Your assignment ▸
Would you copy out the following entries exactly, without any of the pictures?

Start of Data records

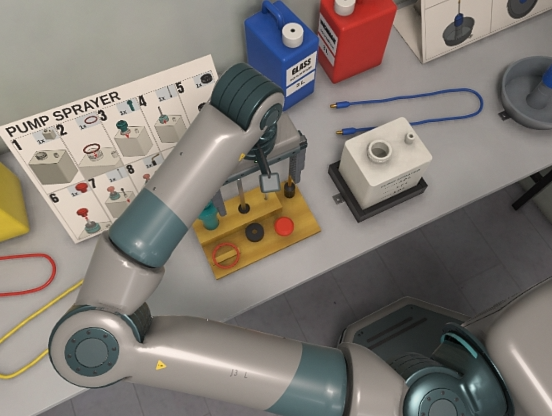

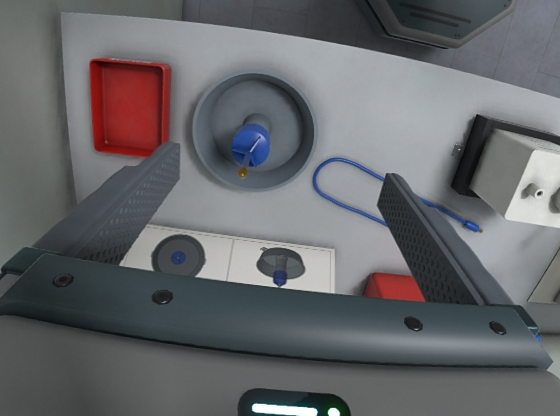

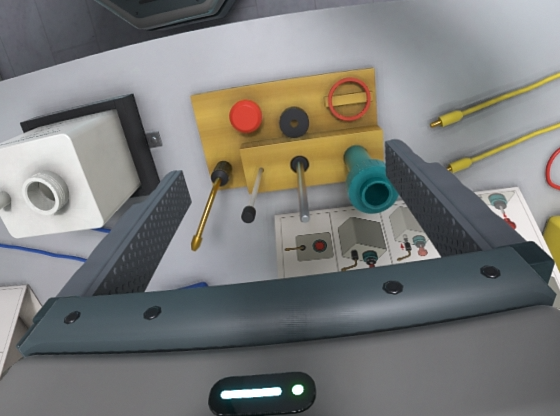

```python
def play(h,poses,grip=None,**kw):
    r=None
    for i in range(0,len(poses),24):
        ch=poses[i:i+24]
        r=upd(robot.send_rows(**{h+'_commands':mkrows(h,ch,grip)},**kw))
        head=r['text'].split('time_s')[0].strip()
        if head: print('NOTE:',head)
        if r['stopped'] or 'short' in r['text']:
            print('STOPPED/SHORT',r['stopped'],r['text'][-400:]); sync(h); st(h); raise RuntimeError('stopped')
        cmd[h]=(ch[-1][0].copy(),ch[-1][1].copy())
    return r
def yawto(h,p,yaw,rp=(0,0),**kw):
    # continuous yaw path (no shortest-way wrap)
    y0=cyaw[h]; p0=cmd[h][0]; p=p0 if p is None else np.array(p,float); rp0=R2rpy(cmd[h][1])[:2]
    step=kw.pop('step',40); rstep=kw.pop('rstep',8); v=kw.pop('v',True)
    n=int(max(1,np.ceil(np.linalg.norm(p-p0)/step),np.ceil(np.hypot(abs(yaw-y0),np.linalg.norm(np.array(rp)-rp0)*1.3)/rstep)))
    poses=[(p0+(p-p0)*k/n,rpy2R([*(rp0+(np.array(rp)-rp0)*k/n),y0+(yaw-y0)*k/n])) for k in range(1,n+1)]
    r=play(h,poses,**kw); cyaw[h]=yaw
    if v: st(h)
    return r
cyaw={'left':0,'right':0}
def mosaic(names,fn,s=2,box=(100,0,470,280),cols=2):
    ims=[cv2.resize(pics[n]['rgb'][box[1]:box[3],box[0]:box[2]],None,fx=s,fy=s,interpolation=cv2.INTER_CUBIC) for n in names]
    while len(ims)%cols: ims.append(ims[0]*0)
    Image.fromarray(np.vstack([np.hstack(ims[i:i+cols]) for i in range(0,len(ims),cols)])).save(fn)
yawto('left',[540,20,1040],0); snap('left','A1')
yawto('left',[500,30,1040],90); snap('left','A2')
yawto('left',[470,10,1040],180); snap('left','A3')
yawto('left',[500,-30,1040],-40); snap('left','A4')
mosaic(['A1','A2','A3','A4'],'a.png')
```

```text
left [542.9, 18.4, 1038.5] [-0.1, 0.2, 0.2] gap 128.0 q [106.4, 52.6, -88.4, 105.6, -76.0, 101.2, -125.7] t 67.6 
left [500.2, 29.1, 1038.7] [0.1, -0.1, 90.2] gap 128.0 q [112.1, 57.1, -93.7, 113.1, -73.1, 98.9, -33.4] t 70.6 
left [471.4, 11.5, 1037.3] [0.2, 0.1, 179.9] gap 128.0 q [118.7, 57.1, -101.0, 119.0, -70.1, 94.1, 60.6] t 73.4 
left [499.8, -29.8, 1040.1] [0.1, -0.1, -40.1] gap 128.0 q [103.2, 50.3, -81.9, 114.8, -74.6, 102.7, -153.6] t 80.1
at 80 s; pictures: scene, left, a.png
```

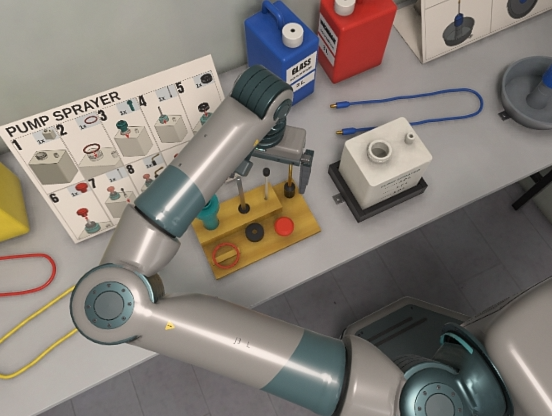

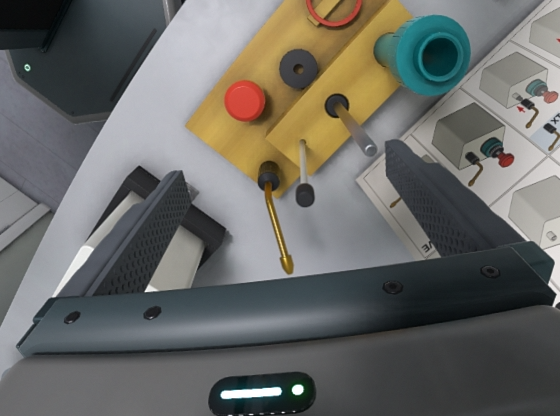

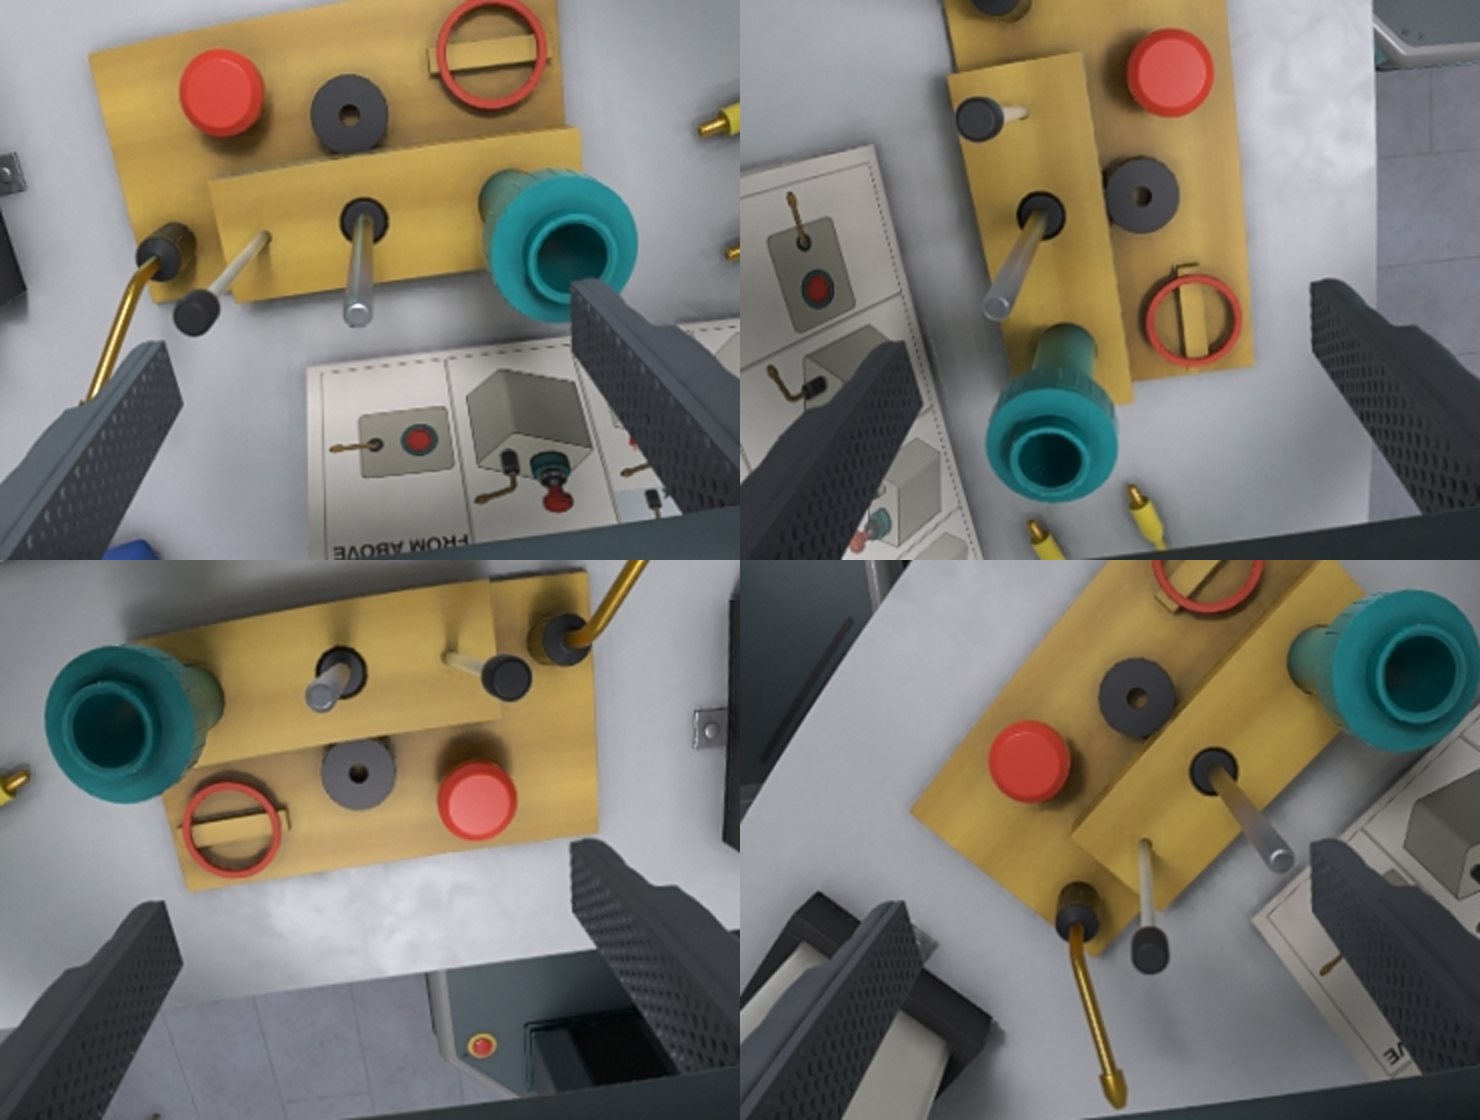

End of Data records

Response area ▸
```python
def play(h,poses,grip=None,**kw):
    r=None
    for i in range(0,len(poses),24):
        ch=poses[i:i+24]
        r=upd(robot.send_rows(**{h+'_commands':mkrows(h,ch,grip)},**kw))
        head=r['text'].split('time_s')[0].strip()
        if head: print('NOTE:',head)
        if r['stopped'] or 'short' in r['text']:
            print('STOPPED/SHORT',r['stopped'],r['text'][-400:]); sync(h); st(h); raise RuntimeError('stopped')
        cmd[h]=(ch[-1][0].copy(),ch[-1][1].copy())
    return r
def yawto(h,p,yaw,rp=(0,0),**kw):
    # continuous yaw path (no shortest-way wrap)
    y0=cyaw[h]; p0=cmd[h][0]; p=p0 if p is None else np.array(p,float); rp0=R2rpy(cmd[h][1])[:2]
    step=kw.pop('step',40); rstep=kw.pop('rstep',8); v=kw.pop('v',True)
    n=int(max(1,np.ceil(np.linalg.norm(p-p0)/step),np.ceil(np.hypot(abs(yaw-y0),np.linalg.norm(np.array(rp)-rp0)*1.3)/rstep)))
    poses=[(p0+(p-p0)*k/n,rpy2R([*(rp0+(np.array(rp)-rp0)*k/n),y0+(yaw-y0)*k/n])) for k in range(1,n+1)]
    r=play(h,poses,**kw); cyaw[h]=yaw
    if v: st(h)
    return r
cyaw={'left':0,'right':0}
def mosaic(names,fn,s=2,box=(100,0,470,280),cols=2):
    ims=[cv2.resize(pics[n]['rgb'][box[1]:box[3],box[0]:box[2]],None,fx=s,fy=s,interpolation=cv2.INTER_CUBIC) for n in names]
    while len(ims)%cols: ims.append(ims[0]*0)
    Image.fromarray(np.vstack([np.hstack(ims[i:i+cols]) for i in range(0,len(ims),cols)])).save(fn)
yawto('left',[540,20,1040],0); snap('left','A1')
yawto('left',[500,30,1040],90); snap('left','A2')
yawto('left',[470,10,1040],180); snap('left','A3')
yawto('left',[500,-30,1040],-40); snap('left','A4')
mosaic(['A1','A2','A3','A4'],'a.png')
```

```text
left [542.9, 18.4, 1038.5] [-0.1, 0.2, 0.2] gap 128.0 q [106.4, 52.6, -88.4, 105.6, -76.0, 101.2, -125.7] t 67.6 
left [500.2, 29.1, 1038.7] [0.1, -0.1, 90.2] gap 128.0 q [112.1, 57.1, -93.7, 113.1, -73.1, 98.9, -33.4] t 70.6 
left [471.4, 11.5, 1037.3] [0.2, 0.1, 179.9] gap 128.0 q [118.7, 57.1, -101.0, 119.0, -70.1, 94.1, 60.6] t 73.4 
left [499.8, -29.8, 1040.1] [0.1, -0.1, -40.1] gap 128.0 q [103.2, 50.3, -81.9, 114.8, -74.6, 102.7, -153.6] t 80.1
at 80 s; pictures: scene, left, a.png
```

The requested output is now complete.